On November 18, 2011, ICON Health & Fitness, Inc. filed suit in the United States District Court for the District of Utah against Garmin Ltd., Garmin International, Inc., and Garmin USA, Inc. (collectively “Garmin”), alleging infringement of U.S. Patent Nos. 7,789,800 and 6,701,271. On June 25, 2012, Garmin filed its answer asserting that each asserted claim of the patents-in-suit is invalid and/or not infringed. Although there can be no assurance that an unfavorable outcome of this litigation would not have a material adverse effect on our operating results, liquidity, or financial position, Garmin believes the claims in this lawsuit are without merit and intends to vigorously defend this action.

 

In the Matter of Certain Semiconductor Chips and Products Containing Same

 

On December 1, 2010, Rambus Inc. filed a complaint with the United States International Trade Commission (the “ITC”) against 33 companies, including Garmin International, Inc., alleging a violation of Section 337 of the Tariff Act of 1930, as amended, through alleged infringement by Garmin and the other respondents of U.S. Patent No. 6,470,405 (“the ’405 patent”), U.S. Patent No. 6,591,353 (“the ’353 patent”), U.S. Patent No. 7,287,109 (“the ’109 patent”), U.S. Patent No. 7,602,857 (“the ’857 patent”), U.S. Patent No. 7,602,858 (“the ’858 patent”), and U.S. Patent No. 7,715,494 (“the ’494 patent”). Garmin’s semiconductor chip suppliers are also named in the complaint and Garmin believes these suppliers have indemnification obligations to defend Garmin in this matter. On February 1, 2011, Garmin filed its answer asserting that the asserted claims of the ’405, ’353, ’109, ’857, ’858, and the ’494 patents are invalid and/or not infringed. On September 1, 2011, the Board of Patent Appeals and Interferences issued a decision following reexamination of the ‘109 patent affirming that all claims of the ‘109 patent are invalid. The ITC’s hearing was held on October 12-20, 2011. On March 2, 2012 the Administrative Law Judge issued an initial determination finding no violation of Section 337. On July 25, 2012, the ITC issued a final determination finding no violation of Section 337. The ITC’s final determination is subject to appeal by Rambus. Although there can be no assurance that an unfavorable outcome of Rambus’ appeal would not have a material adverse effect on our operating results, liquidity or financial position, Garmin believes these claims are without merit and intends to vigorously defend any appeal.

 

29
 

 

In the Matter of Certain Wireless Consumer Electronics Devices and Components Thereof

 

On July 24, 2012, Technology Properties Limited LLC, Phoenix Digital Solutions LLC, and Patriot Scientific Corporation filed a complaint with the United States International Trade Commission against 24 companies, including Garmin Ltd., Garmin International, Inc., and Garmin USA, Inc. (collectively “Garmin”) alleging a violation of Section 337 of the Tariff Act of 1930, as amended, through alleged infringement by Garmin and the other respondents of U.S. Patent No. 5,809,336. On August 21, 2012 the ITC instituted an investigation under Section 337 of the Tariff Act pursuant to this complaint.
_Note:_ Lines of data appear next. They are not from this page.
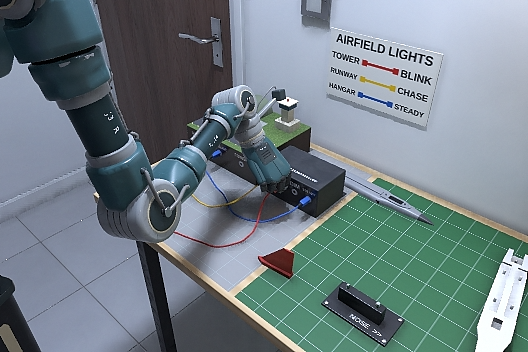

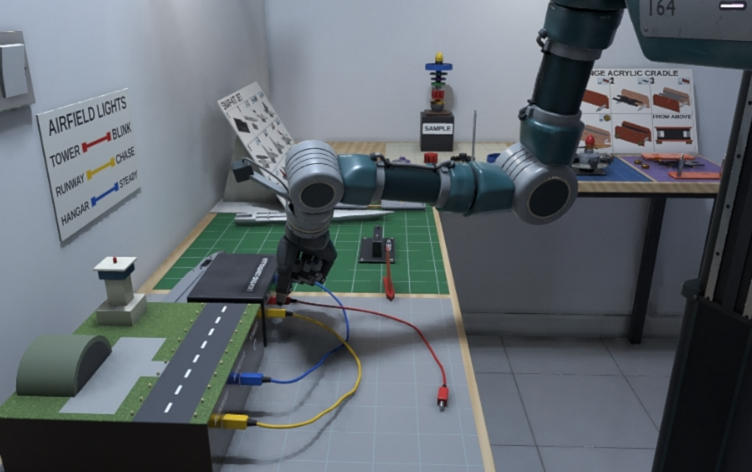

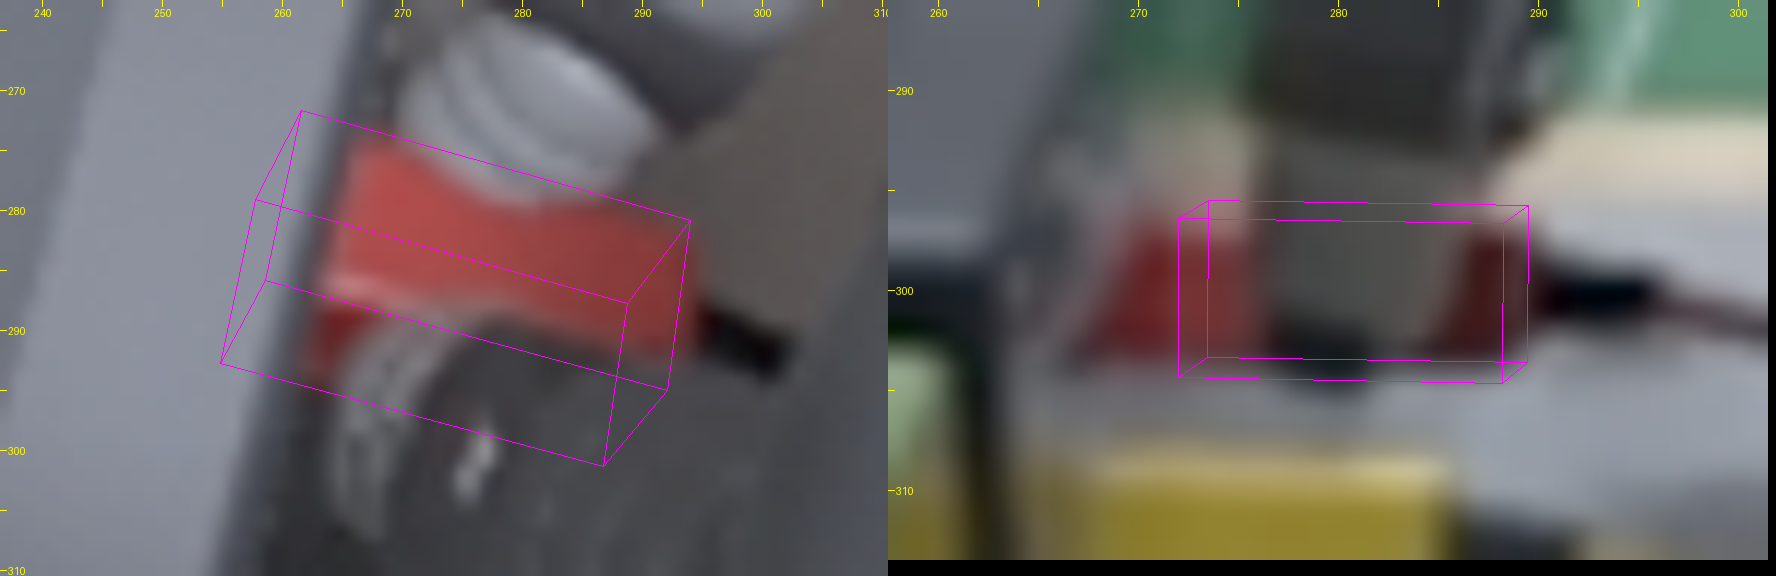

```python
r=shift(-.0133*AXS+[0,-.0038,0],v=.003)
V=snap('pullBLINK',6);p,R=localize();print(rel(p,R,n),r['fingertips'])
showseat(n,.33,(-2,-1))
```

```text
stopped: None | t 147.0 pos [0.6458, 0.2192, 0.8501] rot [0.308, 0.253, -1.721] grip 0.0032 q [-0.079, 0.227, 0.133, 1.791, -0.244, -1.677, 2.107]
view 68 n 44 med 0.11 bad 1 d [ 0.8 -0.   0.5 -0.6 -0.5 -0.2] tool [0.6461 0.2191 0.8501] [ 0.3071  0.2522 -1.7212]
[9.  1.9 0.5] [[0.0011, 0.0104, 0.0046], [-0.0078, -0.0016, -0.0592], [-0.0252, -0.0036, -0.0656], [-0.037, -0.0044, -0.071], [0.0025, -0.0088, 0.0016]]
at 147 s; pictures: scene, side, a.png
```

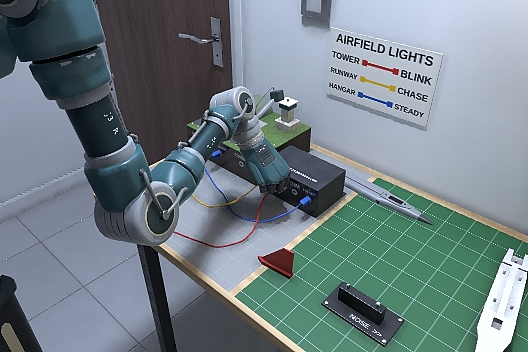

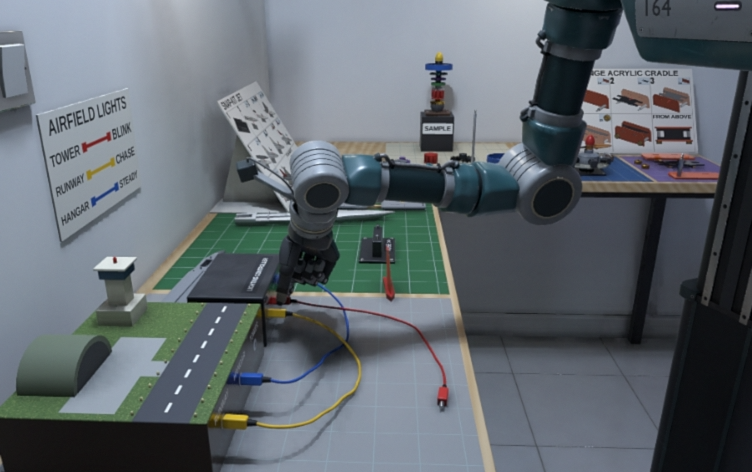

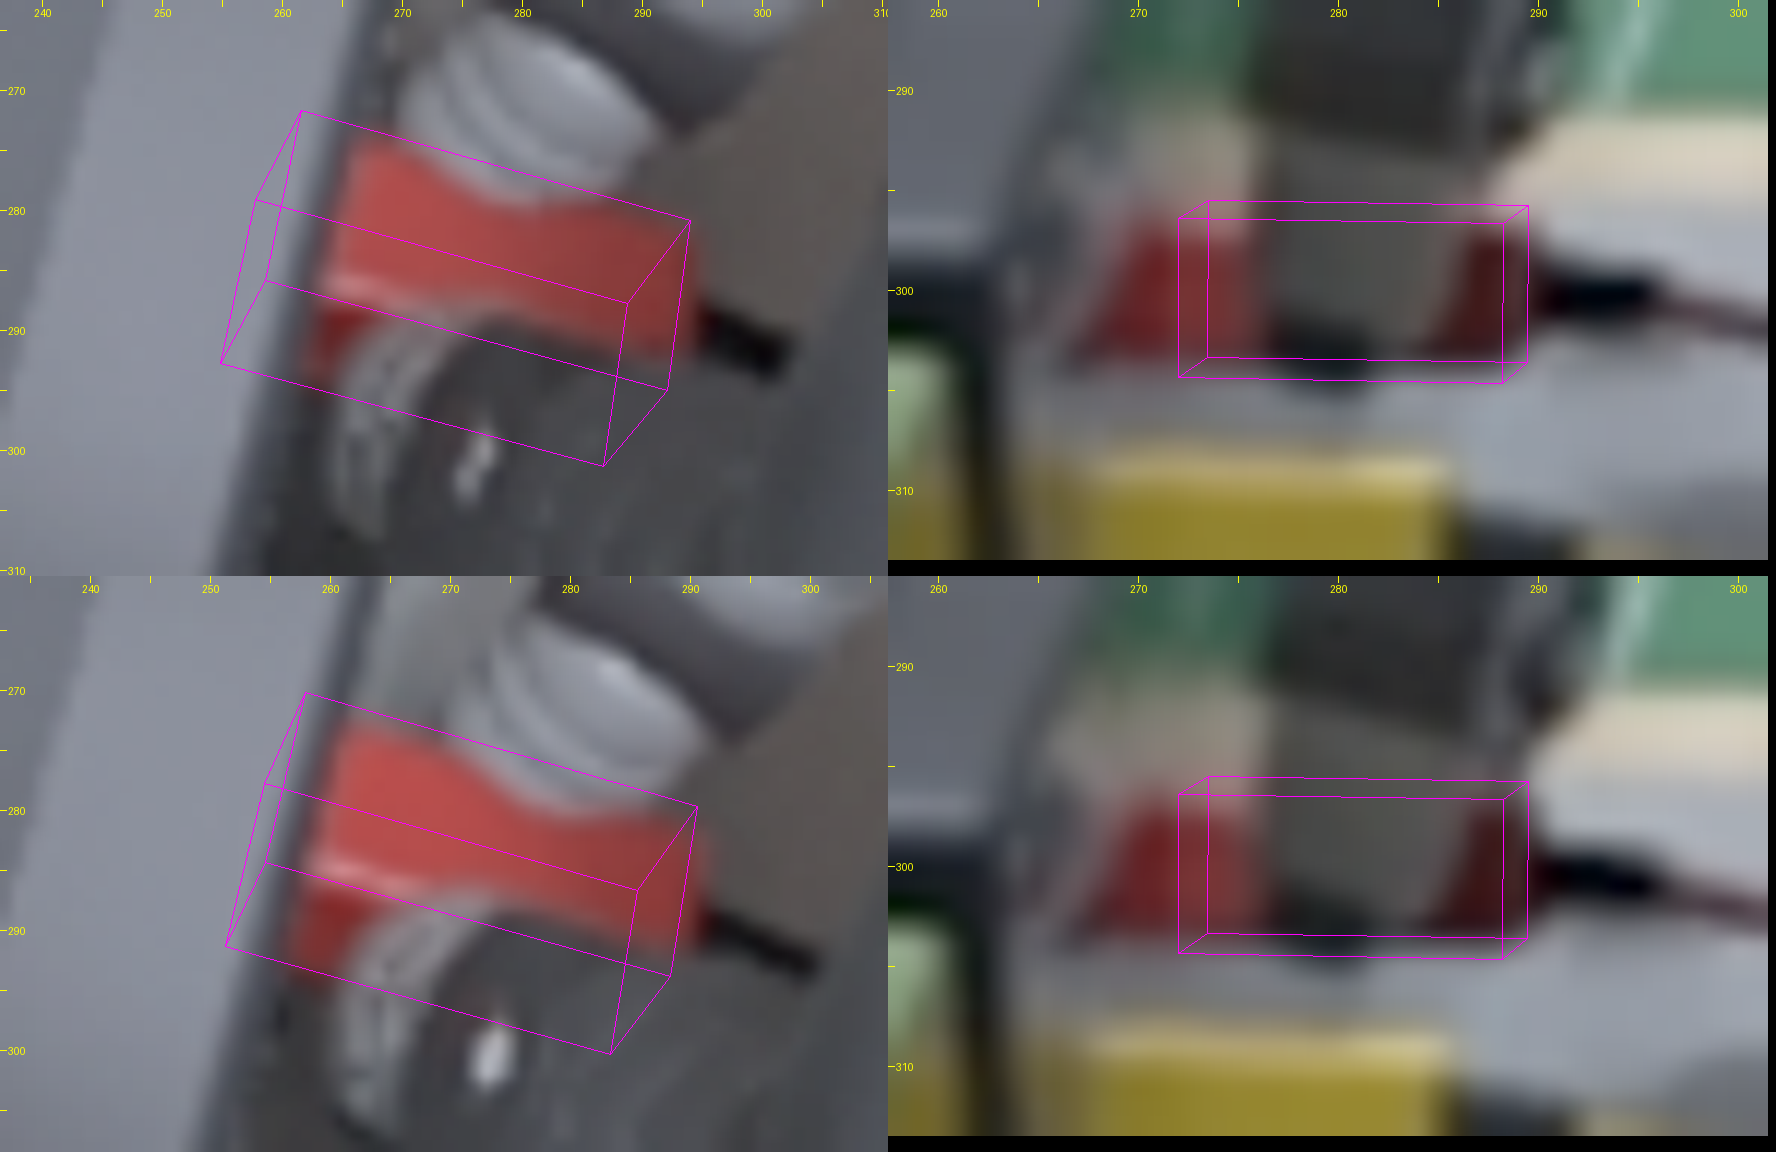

Although there can be no assurance that an unfavorable outcome of this litigation would not have a material adverse effect on our operating results, liquidity, or financial position, Garmin believes these claims are without merit and intends to vigorously defend this action.

 

Norman IP Holdings, LLC v. Lexmark International, Inc., Ricoh Americas Corporation, Belkin International, Inc., BMW of North America, LLC, Daimler North America Corporation, Mercedes-Benz USA, LLC, D-Link Systems, Inc., Dish Network Corporation, Ford Motor Company, Garmin International, Inc., Garmin USA, Inc., General Electric Company, General Motors Company, JVC Americas Corporation, Novatel Wireless, Inc., Novatel Wireless Solutions, Inc., Novatel Wireless Technology, Inc., TomTom, Inc., Viewsonic Corporation, Vizio, Inc., Volkswagen Group of America, Inc., Xerox Corporation, ZTE (USA) Inc., and ZTE Solutions Inc.

 

On January 27, 2012, Norman IP Holdings, LLC filed an amended complaint in the United States District Court for the Eastern District of Texas naming 23 companies, including Garmin International, Inc. and Garmin USA, Inc. (collectively “Garmin”) and alleging infringement of U.S. Patent Nos. 5,530,597, 5,502,689, 5,592,555, 5,608,873, and 5,771,394. On February 27, 2012 Garmin filed a motion to dismiss this lawsuit or, alternatively, for severance due to misjoinder. On August 10, 2012, Garmin’s motion to sever was granted by the court but the litigation was consolidated for all pretrial issues with the original litigation. Although there can be no assurance that an unfavorable outcome of this litigation would not have a material adverse effect on our operating results, liquidity, or financial position, Garmin believes the claims of this lawsuit are without merit and intends to vigorously defend this action. 

 

Pacing Technologies, LLC v. Garmin International, Inc., Garmin USA, Inc. and Garmin Ltd.

 

On May 1, 2012, Pacing Technologies, LLC filed suit in the United States District Court for the Southern District of California against Garmin International, Inc., Garmin USA, Inc. and Garmin Ltd alleging infringement of U.S. Patent No. 8,101,843. On July 6, 2012, Garmin filed its answer asserting that each asserted claim of the patent-in-suit is invalid and/or not infringed. Although there can be no assurance that an unfavorable outcome of this litigation would not have a material adverse effect on our operating results, liquidity, or financial position, Garmin believes the claims in this lawsuit are without merit and intends to vigorously defend this action.

 

Silver State Intellectual Technologies, Inc. v. Garmin International, Inc. and Garmin USA, Inc.

 

On September 29, 2011, Silver State Intellectual Technologies, Inc. filed suit in the United States District Court for the District of Nevada against Garmin International, Inc. and Garmin USA, Inc. (collectively “Garmin”), alleging infringement of U.S. Patent Nos. 6,525,768; 6,529,824; 6,542,812; 7,343,165; 7,522,992; 7,593,812; 7,650,234; 7,702,455 and 7,739,039. On December 8, 2011, Garmin filed its answer asserting that each asserted claim of the patents-in-suit is invalid and/or not infringed. Although there can be no assurance that an unfavorable outcome of this litigation would not have a material adverse effect on our operating results, liquidity, or financial position, Garmin believes the claims in this lawsuit are without merit and intends to vigorously defend this action.

 

30
 

 

Taranis IP LLC v. Garmin International, Inc., Universal Avionics Systems Corporation, Johnson Outdoors Marine Electronics, Inc., Johnson Outdoors Inc., Raymarine Inc., Raymarine UK Ltd., Navico, Inc., and Navico Holdings A.S.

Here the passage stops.